If we are to succeed this academic year, it will take teamwork, which requires humility and wisdom.
I will begin teaching 138 (for now) students tomorrow at 7:45am. Sitting in my empty classroom, behind a camera, I’ll look out to students on screens in their homes. This tenuous connection will be held together (hopefully) via Zoom. We will do this for approximately five weeks and then begin hybrid integration back into the physical learning space, for some. A portion of my students will remain distance learners all year.
This will be year 23 for me, and it feels like starting over. I remember when I was the youngster on my team at James Madison Middle in Tulsa, OK, with Ms. Wright, Ms. Washington, Ms. Wilkins and Dr. Colbert. They mothered and protected and taught me how to teach, and I am forever grateful. Their wisdom and example has proved invaluable.
Now I’m getting to be one of the old-timers, but I feel more like a newbie than ever.
I’m most proficient in two areas within my field. First, I strive to create an environment of order and intellectual challenge for my students, and they always know I care. Second, I’ve deeply studied history, and know how to connect it to their lives.
I have weaknesses too.
This year, one of those, my lack of technological savvy, is going to be right up front. This will be the thing my students get to see every day, and this is one of the reasons I need humility. When leading, we often feel the need to play the role of all-knowing expert.

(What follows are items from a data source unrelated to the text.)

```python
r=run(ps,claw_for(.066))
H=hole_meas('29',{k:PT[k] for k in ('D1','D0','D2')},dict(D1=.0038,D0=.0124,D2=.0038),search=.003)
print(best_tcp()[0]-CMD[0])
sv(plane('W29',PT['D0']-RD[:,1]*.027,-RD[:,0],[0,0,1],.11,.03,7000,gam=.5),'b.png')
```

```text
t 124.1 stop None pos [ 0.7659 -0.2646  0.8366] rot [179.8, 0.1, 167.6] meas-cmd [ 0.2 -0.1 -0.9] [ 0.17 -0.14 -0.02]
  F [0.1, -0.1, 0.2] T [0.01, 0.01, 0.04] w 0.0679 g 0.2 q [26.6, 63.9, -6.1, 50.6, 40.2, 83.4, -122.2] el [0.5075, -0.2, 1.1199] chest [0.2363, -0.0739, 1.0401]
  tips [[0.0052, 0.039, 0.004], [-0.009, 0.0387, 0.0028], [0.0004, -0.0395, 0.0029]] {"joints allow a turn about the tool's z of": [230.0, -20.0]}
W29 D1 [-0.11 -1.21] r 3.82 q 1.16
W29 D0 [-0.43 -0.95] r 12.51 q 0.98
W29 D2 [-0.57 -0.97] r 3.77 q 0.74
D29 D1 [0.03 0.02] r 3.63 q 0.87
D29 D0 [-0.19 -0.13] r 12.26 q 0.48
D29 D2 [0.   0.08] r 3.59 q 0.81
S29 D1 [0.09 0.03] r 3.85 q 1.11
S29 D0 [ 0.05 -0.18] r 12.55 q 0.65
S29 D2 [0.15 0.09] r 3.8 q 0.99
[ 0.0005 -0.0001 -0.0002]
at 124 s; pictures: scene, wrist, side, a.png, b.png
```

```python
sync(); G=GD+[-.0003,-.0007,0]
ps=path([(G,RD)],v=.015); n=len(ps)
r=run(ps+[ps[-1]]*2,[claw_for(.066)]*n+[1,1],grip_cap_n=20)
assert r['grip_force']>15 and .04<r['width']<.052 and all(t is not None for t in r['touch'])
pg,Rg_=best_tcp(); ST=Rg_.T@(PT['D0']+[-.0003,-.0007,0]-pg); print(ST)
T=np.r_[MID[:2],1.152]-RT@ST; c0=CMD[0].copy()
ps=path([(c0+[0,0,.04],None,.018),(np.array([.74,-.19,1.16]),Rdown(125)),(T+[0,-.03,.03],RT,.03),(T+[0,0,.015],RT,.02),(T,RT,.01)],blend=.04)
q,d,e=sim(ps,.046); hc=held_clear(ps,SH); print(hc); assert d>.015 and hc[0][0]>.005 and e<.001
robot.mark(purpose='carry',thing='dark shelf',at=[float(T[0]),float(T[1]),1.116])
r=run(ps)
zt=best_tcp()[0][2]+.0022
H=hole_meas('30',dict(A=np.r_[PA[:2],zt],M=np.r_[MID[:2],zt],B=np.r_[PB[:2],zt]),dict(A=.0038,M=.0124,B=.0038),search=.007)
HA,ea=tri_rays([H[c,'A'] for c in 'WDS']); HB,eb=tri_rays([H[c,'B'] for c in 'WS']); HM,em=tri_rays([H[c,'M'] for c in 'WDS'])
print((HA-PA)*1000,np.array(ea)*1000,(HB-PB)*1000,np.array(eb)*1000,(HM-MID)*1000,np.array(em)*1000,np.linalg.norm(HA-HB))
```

We wonder if our charges - students, athletes, employees or parishioners - will begin to doubt us, and wander away from our group goals, so we contemplate trying to hold onto a facade of perfect proficiency.
It’s a compelling temptation, but I think it will cause us to fail.
So, I’ve decided to do what I’ve tried to do down through the years. When I don’t know something, I admit it, and ask somebody who does. In many cases, this year, those experts will be my students, who’ve grown up connected to tech.
They have something to teach us, too, and not just about tech.
One of the greatest blessings of the teaching profession is how much we are able to learn from our brilliant little idealists and cynics.
After we went virtual last semester, I had one lovely young student who would occasionally send emails gently explaining how my method of delivery in google classroom had extra steps that were confusing and unnecessary. When you get that message, there is a part of your nature that resists, wants to assert authority.
I beg my fellow teachers, and also parents, to pause and listen. For me, this year, I’ll start out inviting counsel from all my little tech whizzes. I’ll remind them that while I bring skills they need, their role is also vital , for me and for their peers.
We need one another.
This academic year will be memorable, and it will be difficult. I’m hopeful it will also give us a unique opportunity for meaningful connection, service, growth and wisdom.
There is a proverb that says “Pride leads to disgrace, but with humility comes wisdom.” Saint James, the brother of Christ, reiterates this, asking “Who is wise and understanding among you? Let them show it by their good life, by deeds done in the humility that comes from wisdom.”
It’s circular. Wisdom and humility reinforce one another.
Pride and foolishness do too.
We’re in a troubling time, not only because of COVID, but also because so many of us get dragged into political shouting matches filled with vanity, scorn and bitterness. It is wearying, and it wounds. Sometimes, there are new wounds opened up on top of old ones.
We need the peace that passes understanding right now.
I pray a blessing on all educators and students and parents of students (also now educators) beginning this extraordinary year. Let us love, grant mercy, and listen with patience. Ultimately, grant that we may learn humility and wisdom from one another, finding peace for our souls.